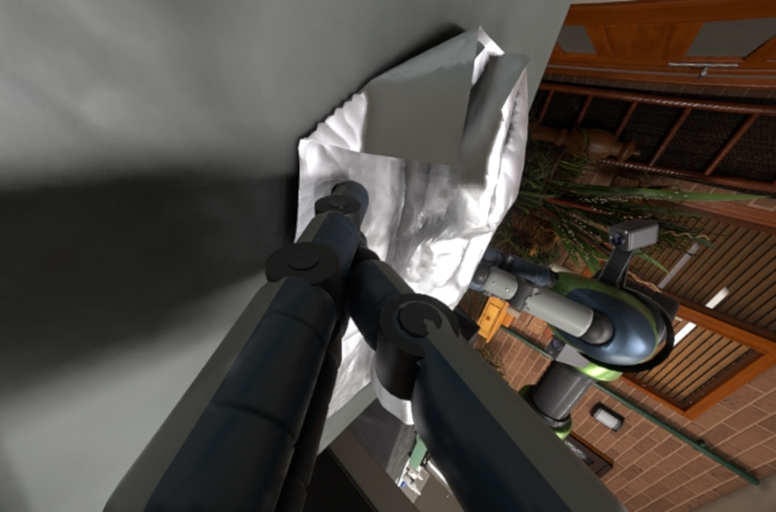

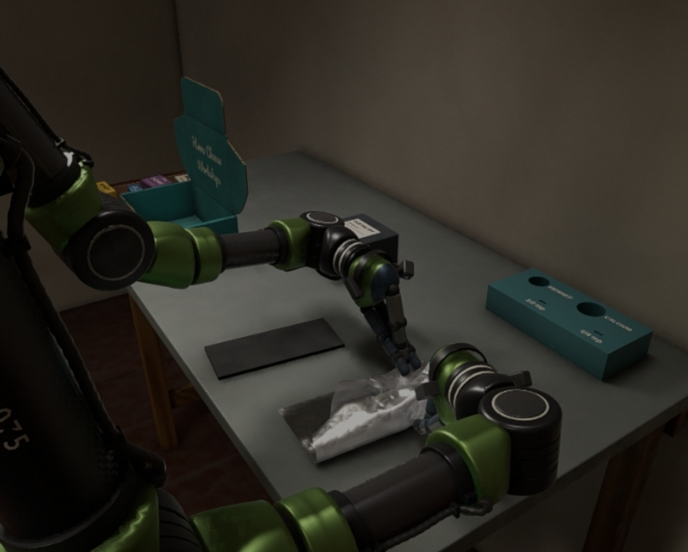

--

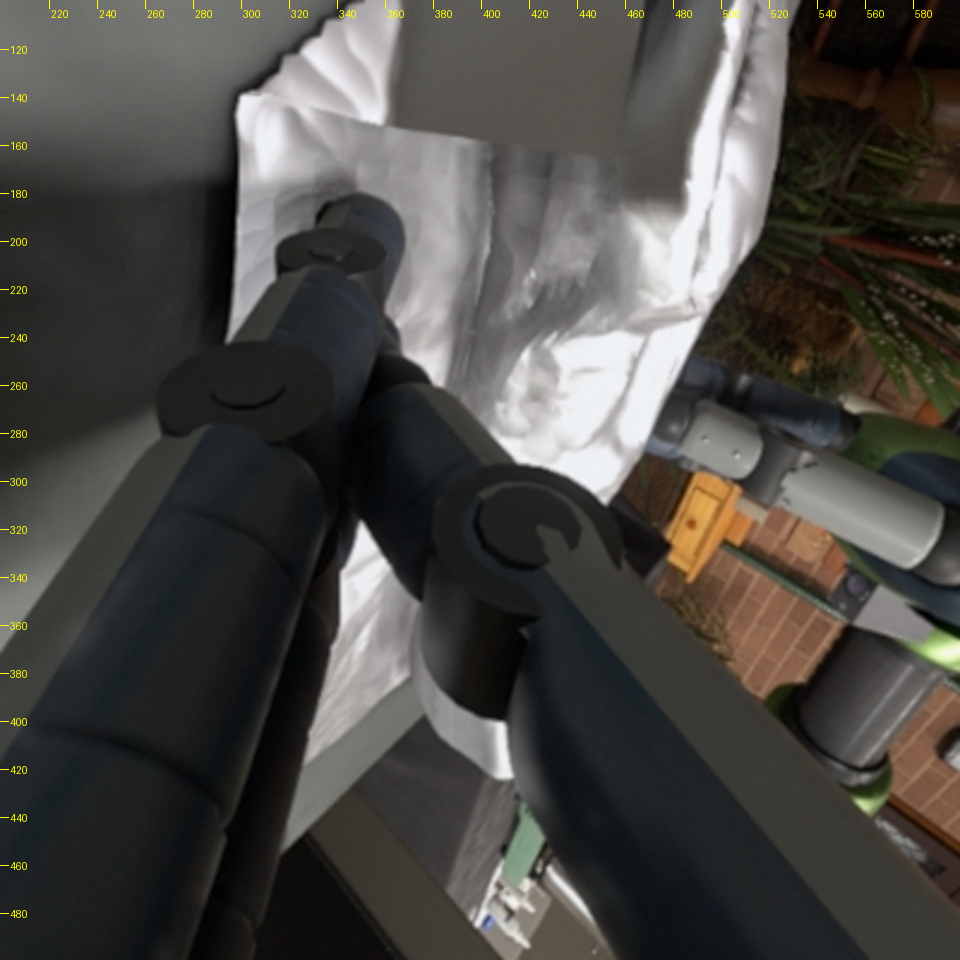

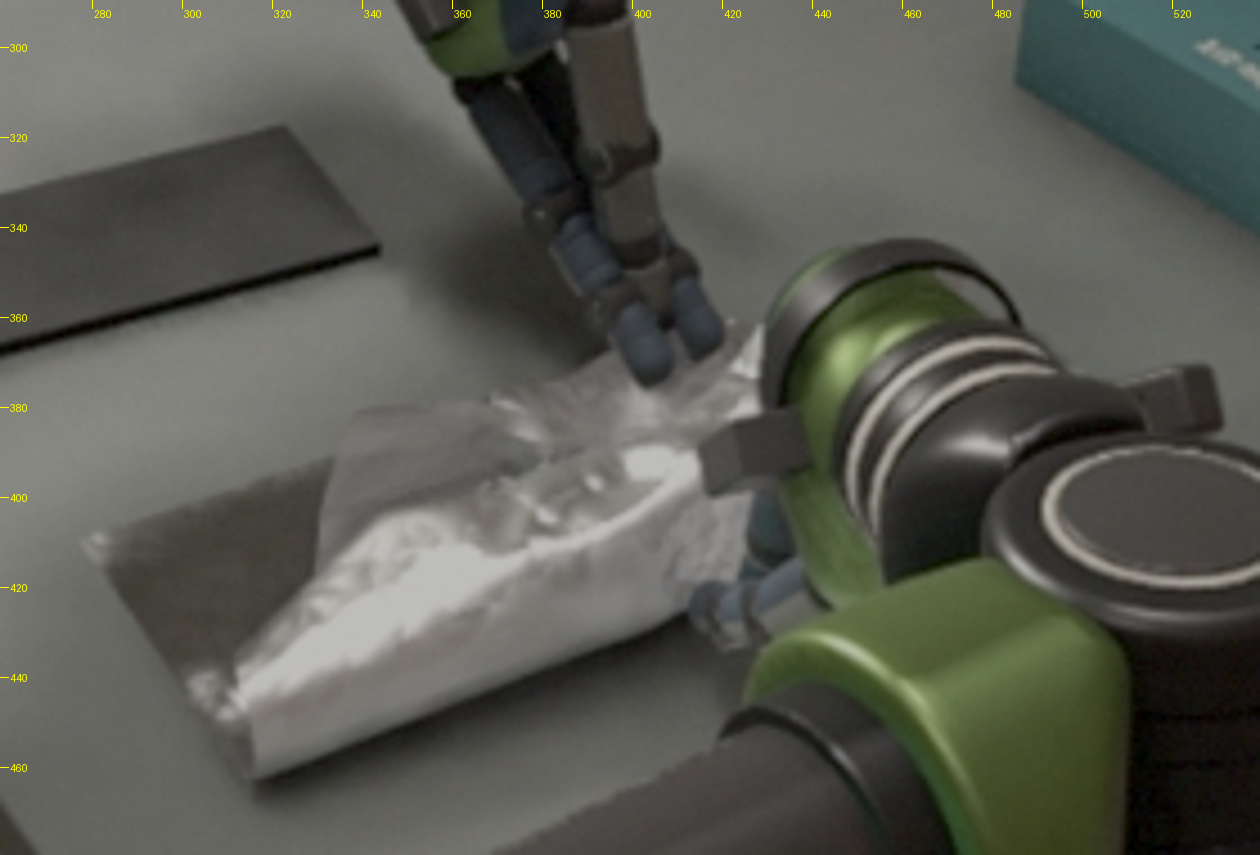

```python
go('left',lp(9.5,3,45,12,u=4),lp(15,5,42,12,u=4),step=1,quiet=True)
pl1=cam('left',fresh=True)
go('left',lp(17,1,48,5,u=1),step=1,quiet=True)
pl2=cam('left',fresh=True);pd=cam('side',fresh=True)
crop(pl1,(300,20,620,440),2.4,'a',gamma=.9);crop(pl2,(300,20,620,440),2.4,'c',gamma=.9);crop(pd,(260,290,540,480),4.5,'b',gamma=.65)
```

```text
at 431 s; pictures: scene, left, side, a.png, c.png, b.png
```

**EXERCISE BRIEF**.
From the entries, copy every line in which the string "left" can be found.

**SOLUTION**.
go('left',lp(9.5,3,45,12,u=4),lp(15,5,42,12,u=4),step=1,quiet=True)
pl1=cam('left',fresh=True)
go('left',lp(17,1,48,5,u=1),step=1,quiet=True)
pl2=cam('left',fresh=True);pd=cam('side',fresh=True)
at 431 s; pictures: scene, left, side, a.png, c.png, b.png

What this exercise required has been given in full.